NEW YORK – Seorang wanita di tempat Amerika Serikat telah dilakukan mengajukan gugatan terhadap Toyota dan juga Subaru , dengan tuduhan bahwa mesin flat-four yang digunakan digunakan pada model Scion FR-S, Toyota 86/GR 86, dan juga Subaru BRZ bermasalah.
Seperti dilansir dari Autopro, mesin ini dituding rentan terhadap kegagalan torsi yang tersebut serius pada jarak tempuh yang dimaksud rendah. bahkan selama mesin yang disebutkan masih pada masa garansi.
Penggugat, Laura Young, membeli Toyota 86 bekas tahun 2019 pada bulan Oktober 2021. Namun, kurang dari dua tahun kemudian, pada bulan April 2023, kendaraan yang disebutkan mengalami kehilangan tenaga secara secara tiba-tiba kemudian kerusakan mesin pada jarak tempuh hanya saja sekitar 64,000 mil (103,000 km).
Pemeriksaan mekanis menemukan bahwa kegagalan mesin disebabkan oleh “kekurangan oli, hilangnya lapisan pelindung oli, juga keausan yang berlebihan”.
Setelan yang dimaksud menyasar model generasi pertama yang tersebut dibekali mesin empat silinder 2.0 liter, juga model GR 86 serta BRZ generasi kedua yang tersebut menggunakan mesin boxer 2.4 liter.
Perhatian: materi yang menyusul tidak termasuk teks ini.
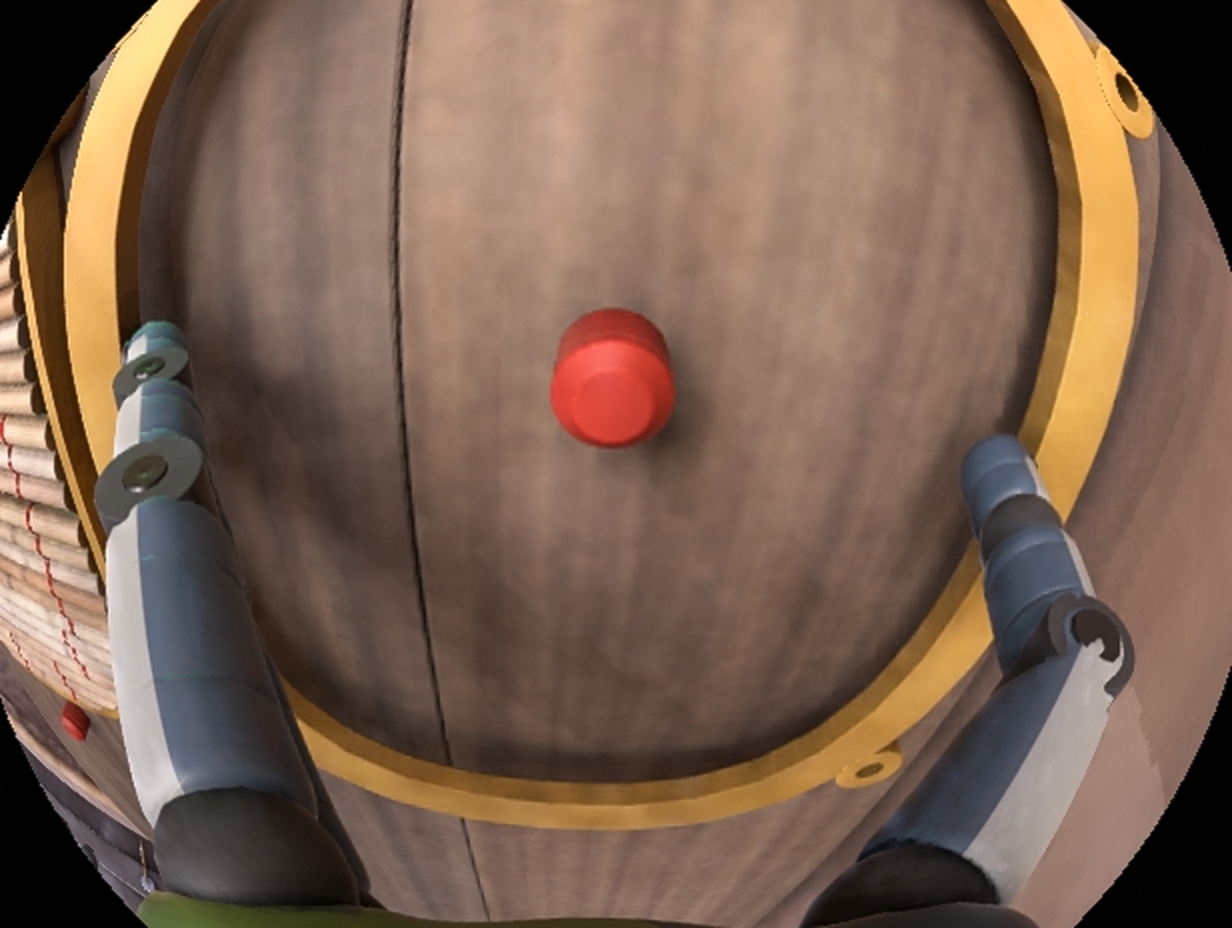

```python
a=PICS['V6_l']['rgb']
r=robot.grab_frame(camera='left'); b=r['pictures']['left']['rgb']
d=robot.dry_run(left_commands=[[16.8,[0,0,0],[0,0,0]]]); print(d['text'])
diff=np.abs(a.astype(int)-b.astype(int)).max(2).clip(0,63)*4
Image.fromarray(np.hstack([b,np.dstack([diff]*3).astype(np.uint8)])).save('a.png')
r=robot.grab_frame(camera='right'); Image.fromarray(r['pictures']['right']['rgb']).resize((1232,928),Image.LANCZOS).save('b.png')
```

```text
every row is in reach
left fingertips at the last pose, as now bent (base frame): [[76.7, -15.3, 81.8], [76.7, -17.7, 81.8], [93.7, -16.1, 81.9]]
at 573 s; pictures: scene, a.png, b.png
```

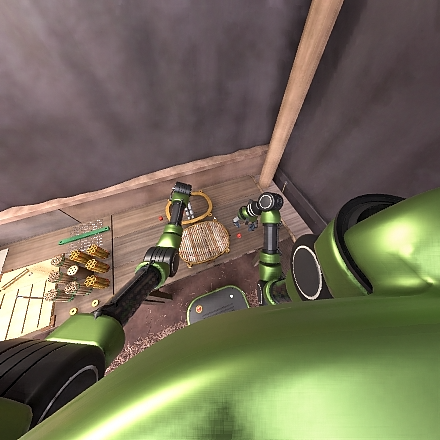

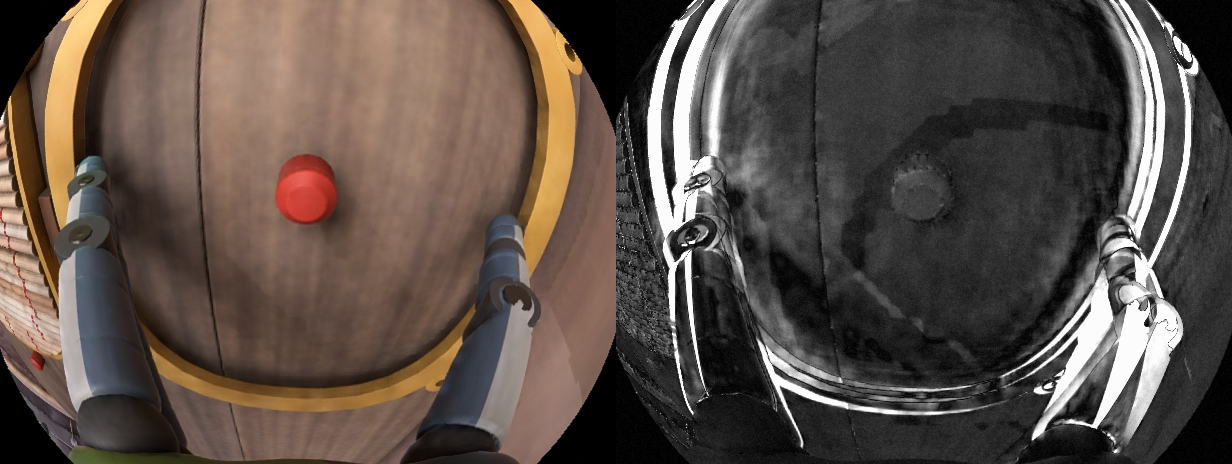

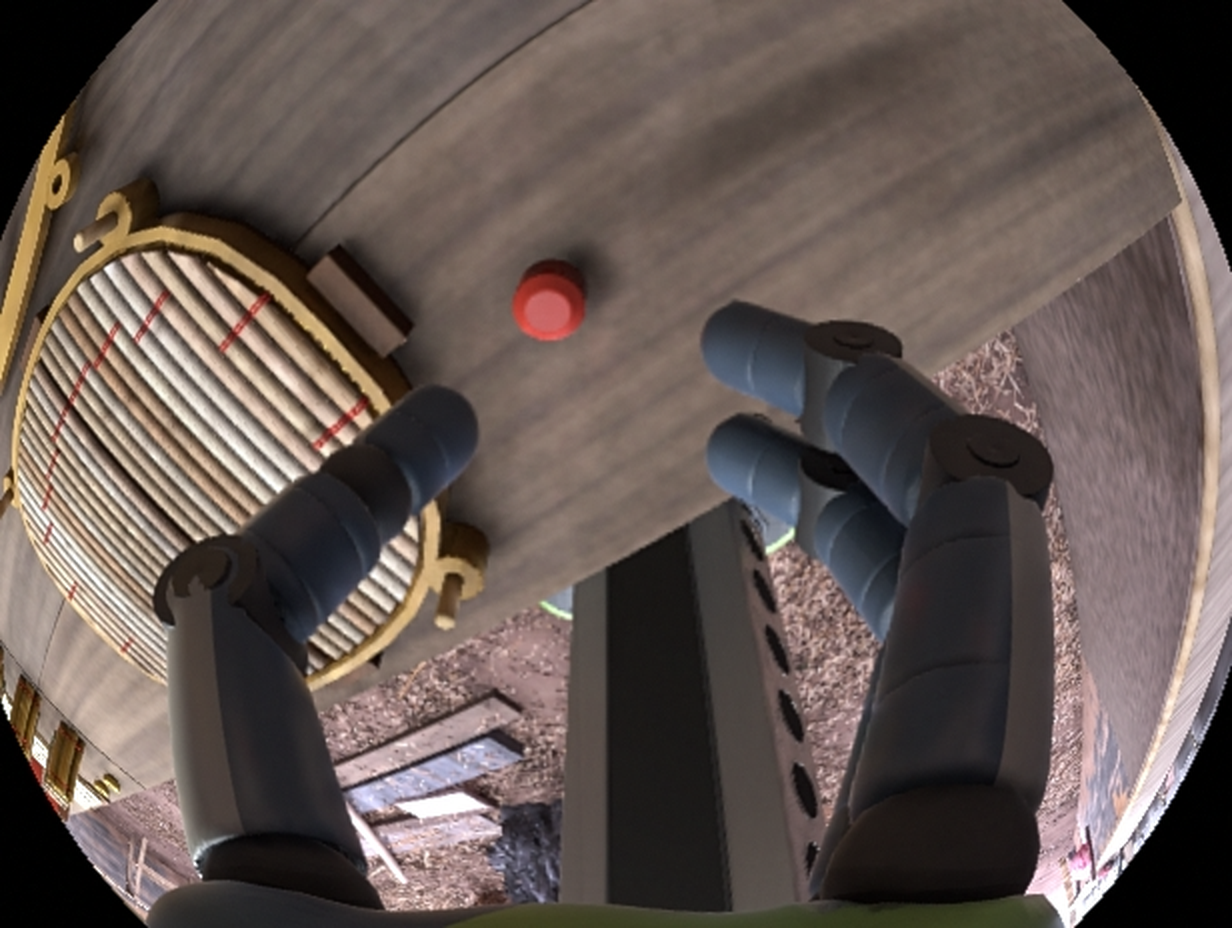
Hal yang mana disoroti antara lain adalah kekentalan oli yang digunakan direkomendasikan untuk mobil sport ini dikatakan terlalu rendah sehingga menyebabkan oli mudah terurai pada waktu berkendara dengan kecepatan tinggi atau menggunakan throttle agresif.
Selain itu, mesin boxer Subaru diduga miliki hambatan desain bawaan, seperti penumpukan oli pada kepala silinder, yang secara efektif mengurangi aliran oli ke seluruh mesin.
Toyota serta Subaru juga dikritik oleh sebab itu menggunakan silikon vulkanisir suhu ruangan (RTV) daripada gasket tradisional.
Lebih lanjut ia mengklaim silikon ini jikalau terkena panas dapat mengeras juga pecah menjadi pecahan kecil yang dimaksud masuk ke ruang mesin.